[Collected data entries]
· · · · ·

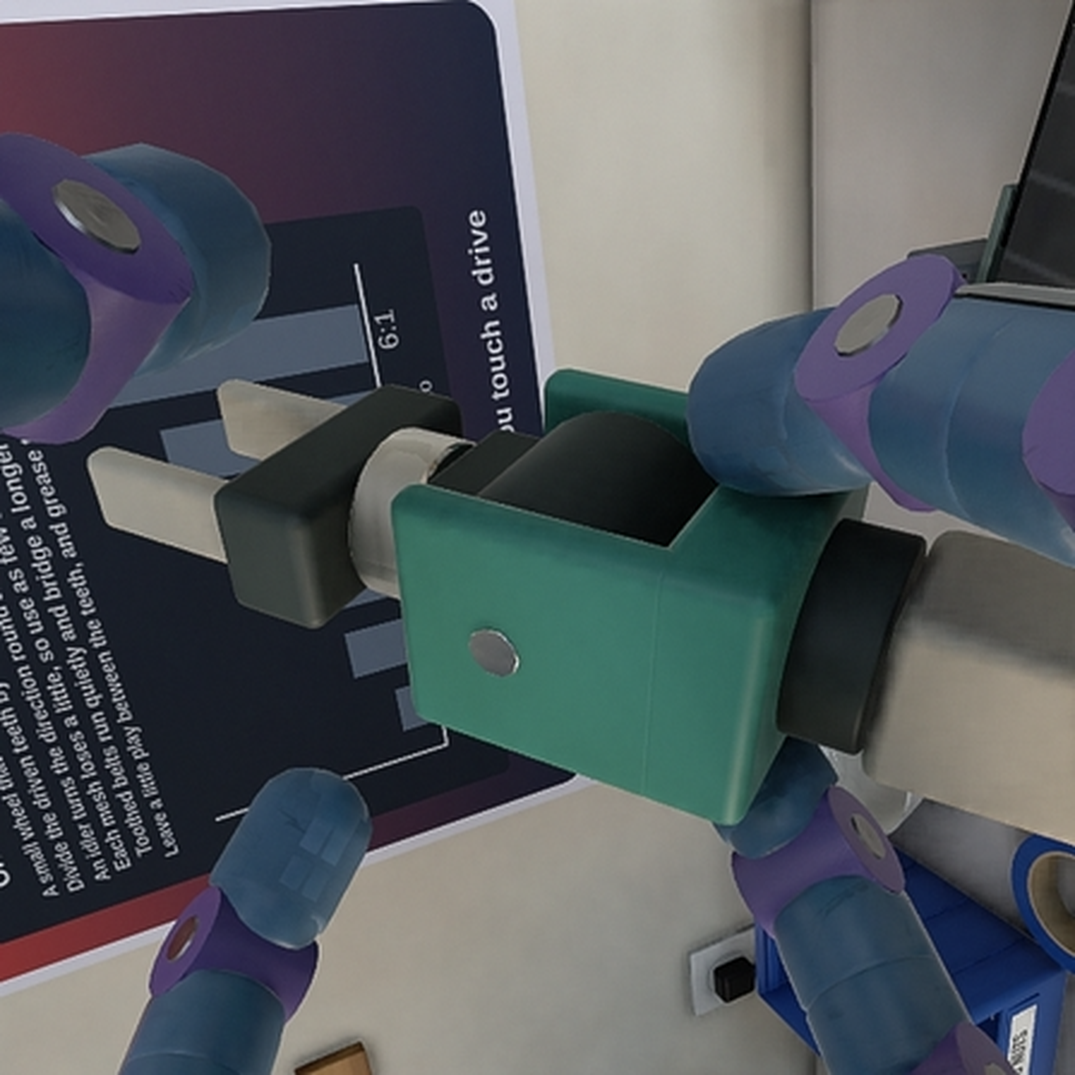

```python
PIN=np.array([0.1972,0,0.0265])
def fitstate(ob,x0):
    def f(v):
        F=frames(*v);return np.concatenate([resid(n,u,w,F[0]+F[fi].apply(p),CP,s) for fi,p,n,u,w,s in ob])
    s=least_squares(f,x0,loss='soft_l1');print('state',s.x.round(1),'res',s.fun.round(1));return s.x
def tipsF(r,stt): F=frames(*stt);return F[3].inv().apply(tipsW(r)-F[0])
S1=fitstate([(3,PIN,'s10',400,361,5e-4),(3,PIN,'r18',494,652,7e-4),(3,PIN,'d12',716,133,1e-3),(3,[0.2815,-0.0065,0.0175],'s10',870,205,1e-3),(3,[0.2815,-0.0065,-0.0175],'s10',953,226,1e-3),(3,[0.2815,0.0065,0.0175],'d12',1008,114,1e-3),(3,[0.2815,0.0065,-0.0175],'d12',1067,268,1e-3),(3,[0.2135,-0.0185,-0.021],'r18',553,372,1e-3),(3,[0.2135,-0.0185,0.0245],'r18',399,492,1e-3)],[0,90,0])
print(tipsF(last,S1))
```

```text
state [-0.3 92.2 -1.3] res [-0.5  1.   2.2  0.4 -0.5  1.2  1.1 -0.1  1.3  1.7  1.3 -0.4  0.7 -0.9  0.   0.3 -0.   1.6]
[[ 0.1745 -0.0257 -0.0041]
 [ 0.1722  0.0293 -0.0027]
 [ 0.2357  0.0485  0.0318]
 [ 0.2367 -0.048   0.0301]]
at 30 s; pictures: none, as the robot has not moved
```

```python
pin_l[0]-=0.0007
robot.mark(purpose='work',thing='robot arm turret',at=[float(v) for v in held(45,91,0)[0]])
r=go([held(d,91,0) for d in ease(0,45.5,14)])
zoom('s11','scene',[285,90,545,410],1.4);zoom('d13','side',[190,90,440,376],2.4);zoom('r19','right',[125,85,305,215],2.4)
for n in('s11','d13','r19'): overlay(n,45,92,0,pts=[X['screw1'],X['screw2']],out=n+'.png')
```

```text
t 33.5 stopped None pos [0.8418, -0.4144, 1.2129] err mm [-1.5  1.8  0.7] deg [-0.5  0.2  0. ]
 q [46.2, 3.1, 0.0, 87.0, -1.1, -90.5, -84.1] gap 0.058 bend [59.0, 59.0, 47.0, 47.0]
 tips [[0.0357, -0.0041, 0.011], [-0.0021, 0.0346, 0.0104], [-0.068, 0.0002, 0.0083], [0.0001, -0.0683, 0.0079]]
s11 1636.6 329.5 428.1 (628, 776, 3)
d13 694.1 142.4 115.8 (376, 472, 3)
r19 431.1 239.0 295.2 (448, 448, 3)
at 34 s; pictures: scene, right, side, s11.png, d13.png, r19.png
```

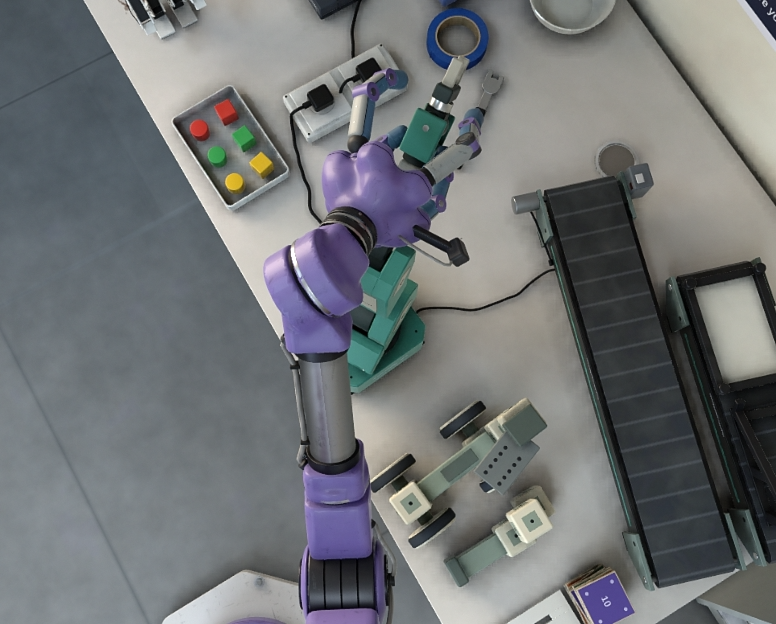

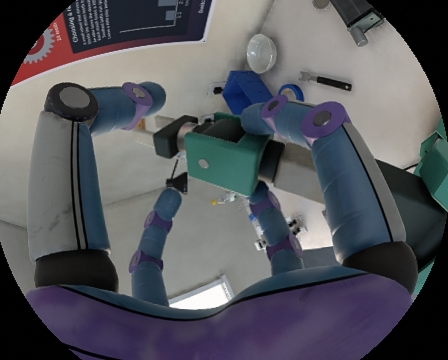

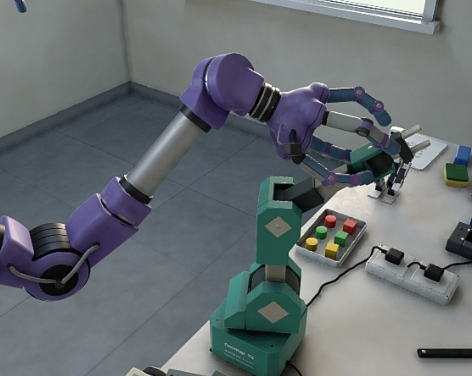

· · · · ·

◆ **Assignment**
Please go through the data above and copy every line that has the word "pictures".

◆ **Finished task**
at 30 s; pictures: none, as the robot has not moved
at 34 s; pictures: scene, right, side, s11.png, d13.png, r19.png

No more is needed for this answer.